Accanto alle missioni aeree statunitensi (su Raqqa) e russe (su Deir Ezzor) che si susseguono a ritmo serrato come supporto alle rispettive forze di terra, provocando numerosi morti anche fra i civili, si sono verificati in questi mesi numerosi e pesanti “incidenti” tra Sdf e siriani lealisti, che hanno rallentato in certo modo la conquista degli ultimi bastioni del Daesh. L’impressione, peraltro suffragata dai fatti, è che sia in atto un braccio di ferro per assicurarsi un posto nella futura spartizione della Siria. I curdi siriani, su pressione statunitense, per creare uno spazio occupabile dai sunniti in un’area sotto controllo Usa.
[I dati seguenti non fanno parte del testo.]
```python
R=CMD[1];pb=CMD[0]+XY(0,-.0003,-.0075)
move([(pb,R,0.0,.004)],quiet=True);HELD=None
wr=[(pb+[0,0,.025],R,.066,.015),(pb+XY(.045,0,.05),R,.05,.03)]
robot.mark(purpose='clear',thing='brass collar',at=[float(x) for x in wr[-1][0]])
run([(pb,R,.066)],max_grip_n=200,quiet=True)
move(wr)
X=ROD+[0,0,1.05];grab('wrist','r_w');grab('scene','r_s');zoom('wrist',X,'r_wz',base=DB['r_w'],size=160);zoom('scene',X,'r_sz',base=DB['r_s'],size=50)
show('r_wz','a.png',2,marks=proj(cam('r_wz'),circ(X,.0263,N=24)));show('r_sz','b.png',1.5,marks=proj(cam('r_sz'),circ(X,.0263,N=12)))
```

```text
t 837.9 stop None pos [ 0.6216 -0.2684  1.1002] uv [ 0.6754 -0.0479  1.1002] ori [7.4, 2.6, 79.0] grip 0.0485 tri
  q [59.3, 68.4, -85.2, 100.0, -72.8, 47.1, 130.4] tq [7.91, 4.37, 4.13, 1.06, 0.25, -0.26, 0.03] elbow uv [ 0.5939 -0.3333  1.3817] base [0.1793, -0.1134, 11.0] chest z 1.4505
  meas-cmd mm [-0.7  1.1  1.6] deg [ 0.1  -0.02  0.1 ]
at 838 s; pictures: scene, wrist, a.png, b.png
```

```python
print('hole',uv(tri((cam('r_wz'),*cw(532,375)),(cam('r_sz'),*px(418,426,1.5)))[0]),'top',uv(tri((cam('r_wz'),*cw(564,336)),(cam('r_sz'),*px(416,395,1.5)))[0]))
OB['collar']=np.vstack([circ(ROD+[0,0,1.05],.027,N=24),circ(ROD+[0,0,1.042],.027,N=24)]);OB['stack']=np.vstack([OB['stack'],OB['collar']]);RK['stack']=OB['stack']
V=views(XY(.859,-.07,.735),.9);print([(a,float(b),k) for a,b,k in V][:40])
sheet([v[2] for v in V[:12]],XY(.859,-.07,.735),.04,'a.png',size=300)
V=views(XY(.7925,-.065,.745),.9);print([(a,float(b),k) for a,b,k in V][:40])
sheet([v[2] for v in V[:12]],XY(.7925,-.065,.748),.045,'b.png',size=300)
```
Le truppe di Assad, su pressione iraniana, per assicurare una continuità territoriale sciita che permetterebbe di andare da Teheran al Mediterraneo (comprese le basi russe sulla costa siriana) passando per Iran, Iraq, Siria e Libano.

L’ipotesi del “corridoio sciita” è naturalmente visto con grande disappunto da sauditi, israeliani e da Washington, mentre è considerato di grande importanza per i futuri equilibri della regione da Iran, Iraq sciita, siriani di Assad, Hezbollah libanesi, e russi.

Più che l’episodio finale della guerra ai jihadisti e al Daesh, dunque, la conquista di Raqqa e Deir Ezzor sembrerebbero parte di un molto più vasto capitolo nel conflitto secolare fra sunniti e sciiti, ingigantito e strumentalizzato dall’intervento di Stati Uniti e Russia, che si contendono qui spazi economici e politici di grande portata. I curdi, da parte loro, non sono indubbiamente interessati al controllo di una regione araba come quella di Raqqa, ma sono molto più interessati alla sua conquista per avere crediti quando si tratterà di discutere l’indipendenza del Kurdistan siriano.

In questo grande Risiko che si gioca sulla vita di molta gente nell’Est della Siria restano apparentemente ai margini, per ora (ma non si sa per quanto), gli altri attori in gioco: i jihadisti dell’ex fronte Al Nusra e gli islamisti filoturchi ormai relegati a contendersi fra loro la regione di Idlib, a ridosso del confine turco di Antiochia; i turchi stessi incuneati fra i curdi siriani, a Nord di Aleppo, e ostinatamente anti-curdi; e altre piccole sacche di resistenza non islamiste anti-Assad sparse intorno a Damasco e più a Sud.

È chiaro che la caduta del Daesh a Raqqa e Deir Ezzor ci sarà, prima o poi. Ma questo, con buona pace di chi sperava diversamente, avrà ben poca influenza sulla pace in Medio Oriente e forse anche meno sugli attentati islamisti in Europa.